In the present world, all manual tasks are getting automated. It is an era of constant technological growth, and computing has become far more advanced than earlier. Scientists have put in a lot of effort in recent years and built sophisticated machines with advanced methods. These machines are replacing humans in several aspects as they focus on computers to think similarly to how humans do. Machine learning helps analyze data and patterns with minimum human intervention providing solutions to any problems. Today, machine learning techniques have advanced in multiple fields and industries. In this article, we will list the top 10 machine learning algorithms.
1. Linear Regression
Linear regression is a mathematical representation of a linear equation that describes the relationship between input variables (x) and output variables (y). It is a well-known algorithm in statistics and machine learning. The equation for linear regression is: y = mx + b. Here a and b are coefficients where m is the slope of the line and b is the intercept (constant), y is the dependent variable, and x is an independent variable.
2. Logistic Regression
Logistic regression gives you predictions in the form of discrete values as binary data. Binary values are 0 or 1. For instance, for an event to occur, we have two possibilities. If the event takes place, the value is 1, else 0. It uses a transformation function, also called a logistic function. The equation for logistic regression is: h(x) = 1/ (1 + e^-x). The graph of logistic regression shows an exponential S-curve.
3. Support Vector Machine (SVM)
Support Vector Machine (SVM) is one best learning algorithms. It’s in use for both regression and classification. With this algorithm, you find a hyperplane in an N-dimensional space where you plot the data points.

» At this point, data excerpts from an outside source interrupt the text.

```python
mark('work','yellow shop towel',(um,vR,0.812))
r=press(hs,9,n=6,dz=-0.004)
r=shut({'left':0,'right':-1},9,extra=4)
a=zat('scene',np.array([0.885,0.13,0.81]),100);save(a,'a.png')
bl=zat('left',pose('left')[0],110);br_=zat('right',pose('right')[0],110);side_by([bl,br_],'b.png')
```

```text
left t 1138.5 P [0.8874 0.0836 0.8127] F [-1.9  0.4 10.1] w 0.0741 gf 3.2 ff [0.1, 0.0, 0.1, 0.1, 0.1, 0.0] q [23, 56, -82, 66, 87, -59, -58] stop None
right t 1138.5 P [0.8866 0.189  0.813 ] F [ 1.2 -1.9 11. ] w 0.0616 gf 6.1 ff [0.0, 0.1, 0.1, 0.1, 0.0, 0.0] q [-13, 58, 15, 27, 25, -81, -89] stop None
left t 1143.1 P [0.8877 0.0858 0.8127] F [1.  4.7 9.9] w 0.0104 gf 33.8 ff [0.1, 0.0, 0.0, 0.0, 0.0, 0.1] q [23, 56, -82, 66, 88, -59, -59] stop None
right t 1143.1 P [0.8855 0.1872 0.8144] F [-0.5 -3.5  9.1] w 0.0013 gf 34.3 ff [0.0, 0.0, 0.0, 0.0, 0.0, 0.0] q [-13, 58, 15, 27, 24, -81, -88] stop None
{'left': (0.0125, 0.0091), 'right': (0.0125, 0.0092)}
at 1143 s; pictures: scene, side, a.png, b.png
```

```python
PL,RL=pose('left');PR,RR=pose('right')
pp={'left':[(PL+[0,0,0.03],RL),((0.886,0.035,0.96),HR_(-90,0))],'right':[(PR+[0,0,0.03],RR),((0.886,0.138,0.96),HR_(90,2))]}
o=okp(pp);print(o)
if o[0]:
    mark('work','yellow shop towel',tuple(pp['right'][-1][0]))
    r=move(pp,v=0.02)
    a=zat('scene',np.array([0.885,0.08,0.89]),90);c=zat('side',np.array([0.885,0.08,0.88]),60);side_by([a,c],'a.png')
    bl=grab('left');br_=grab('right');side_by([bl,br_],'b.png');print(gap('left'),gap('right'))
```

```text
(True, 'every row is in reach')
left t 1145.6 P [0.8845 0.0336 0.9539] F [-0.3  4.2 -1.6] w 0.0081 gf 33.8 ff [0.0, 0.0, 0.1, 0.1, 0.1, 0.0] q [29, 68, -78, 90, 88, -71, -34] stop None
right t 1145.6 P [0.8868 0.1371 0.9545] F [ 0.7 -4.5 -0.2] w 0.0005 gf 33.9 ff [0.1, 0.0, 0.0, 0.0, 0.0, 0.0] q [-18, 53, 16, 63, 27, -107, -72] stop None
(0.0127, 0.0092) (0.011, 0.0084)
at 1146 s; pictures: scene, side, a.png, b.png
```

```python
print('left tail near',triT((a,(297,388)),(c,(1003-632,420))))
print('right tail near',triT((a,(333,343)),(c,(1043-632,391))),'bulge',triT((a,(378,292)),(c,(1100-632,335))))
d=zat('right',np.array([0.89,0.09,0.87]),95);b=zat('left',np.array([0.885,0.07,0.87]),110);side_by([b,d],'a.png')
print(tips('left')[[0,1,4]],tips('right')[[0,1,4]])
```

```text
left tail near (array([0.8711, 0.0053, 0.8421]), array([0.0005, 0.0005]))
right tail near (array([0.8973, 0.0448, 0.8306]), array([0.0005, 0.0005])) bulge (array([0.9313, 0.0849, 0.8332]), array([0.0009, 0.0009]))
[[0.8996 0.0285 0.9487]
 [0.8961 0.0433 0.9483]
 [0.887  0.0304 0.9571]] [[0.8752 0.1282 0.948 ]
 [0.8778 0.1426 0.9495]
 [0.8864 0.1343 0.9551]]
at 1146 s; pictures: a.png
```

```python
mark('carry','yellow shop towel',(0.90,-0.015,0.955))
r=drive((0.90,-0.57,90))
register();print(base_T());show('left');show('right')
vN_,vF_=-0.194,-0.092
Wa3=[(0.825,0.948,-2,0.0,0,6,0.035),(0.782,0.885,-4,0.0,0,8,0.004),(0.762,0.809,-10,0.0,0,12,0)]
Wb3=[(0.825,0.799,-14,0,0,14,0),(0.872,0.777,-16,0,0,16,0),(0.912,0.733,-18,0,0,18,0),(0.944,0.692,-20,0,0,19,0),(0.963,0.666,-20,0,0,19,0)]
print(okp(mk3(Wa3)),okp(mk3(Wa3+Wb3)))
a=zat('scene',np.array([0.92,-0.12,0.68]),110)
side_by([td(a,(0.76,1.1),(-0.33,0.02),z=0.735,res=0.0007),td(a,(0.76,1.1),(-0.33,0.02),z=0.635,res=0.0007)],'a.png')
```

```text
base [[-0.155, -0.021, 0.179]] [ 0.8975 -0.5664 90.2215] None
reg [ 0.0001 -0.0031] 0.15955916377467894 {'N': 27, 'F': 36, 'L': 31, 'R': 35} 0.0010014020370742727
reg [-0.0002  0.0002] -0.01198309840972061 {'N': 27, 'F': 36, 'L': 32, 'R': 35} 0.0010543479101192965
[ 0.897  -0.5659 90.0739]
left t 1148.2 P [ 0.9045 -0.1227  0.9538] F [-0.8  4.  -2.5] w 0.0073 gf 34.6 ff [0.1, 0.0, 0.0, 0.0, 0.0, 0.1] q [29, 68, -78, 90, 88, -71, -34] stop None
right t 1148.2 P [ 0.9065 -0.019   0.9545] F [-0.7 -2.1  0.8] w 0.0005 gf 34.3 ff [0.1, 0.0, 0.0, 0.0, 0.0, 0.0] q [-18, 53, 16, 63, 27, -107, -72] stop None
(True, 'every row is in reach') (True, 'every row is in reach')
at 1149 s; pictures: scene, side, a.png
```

The dimension of the plane depends on the number of features (N). Hyperplanes help classify the data points. Support vectors are data points that influence the position and orientation of the hyperplane. These points build the SVM.
4. Naïve Bayes
The Naive Bayes algorithm uses the Bayes theorem to solve classification problems. The meaning of Naive is that the measurement features classified are independent of each other.
The formula of the Bayes theorem is:
P(A|B) = [P(B|A) P(A)]/P(B)
Here A and B are events
P(A|B) = Posterior Probability
P(B|A) = Likelihood Probability
P(A) = Prior Probability
P(B) = Marginal Probability
This algorithm is very effective on a wide range of complex problems.
5. KNN (K – Nearest Neighbors)
K-nearest neighbors algorithm applies for regression and classification problems. It uses predictive analysis to predict the values of new data points (K nearest neighbors). The algorithm finds the K-nearest instances to the new one from the entire data set and gives the mean output for the problem. The predictions made by this algorithm are highly accurate. So, you can use it for applications that require high accuracy.
6. Random Forest
Random Forest is a flexible, easy-to-use algorithm for classification and regression problems. It is a collection of decision trees on various subsets of the given subset. The algorithm takes predictions from each tree, and from the majority votes, you get the final output. The higher the number of trees leads to the highest predictive accuracy of the dataset and prevents problems.
7. K-Means
K-Means is an iterative algorithm that solves clustering problems. The objective of the algorithm is to group the data into clusters. It calculates the K-centroids and assigns a data point to the one having the closest distance between its centroid and the data point. This computation goes on until you get the optimal centroid. Because of its simplicity, it’s one of the widely used clustering algorithms.
8. Boosting and AdaBoosting
Boosting is a method that helps to build a robust classifier from the number of weak classifiers. It handles massive loads of data to make predictions with high accuracy. You construct a model using delicate models in series. AdaBoost is the short form for Adaptive Boosting. It is a boosting algorithm for binary classification that combines multiple weak classifiers into a single one.
9. Learning Vector Quantization
The Learning Vector Quantization algorithm is an artificial neural network that looks like a collection of codebook vectors. They make predictions like K-Nearest Neighbor. You can find the best matching codebook vector by calculating the distance between each codebook vector and the new data instance. The class value for the best matching vector will be the final prediction. You can use LVQ to reduce the memory requirements of storing the entire dataset.
10. Linear Discriminant Analysis
Linear Discriminant Analysis is a classification algorithm used for feature extraction in pattern classification problems. It is a simple method but limited to two-class classification problems. The algorithm calculates a discriminate value for each class and predicts the highest value. LDA has its application in face detection algorithms to extract data from different faces.
Conclusion
The field of machine learning keeps growing and increasing, and the scope of machine learning tools provides solutions to complex world problems. It’s a good starting point in learning different algorithms to find an appropriate solution for the problem. So, try the above algorithms and evaluate the performance.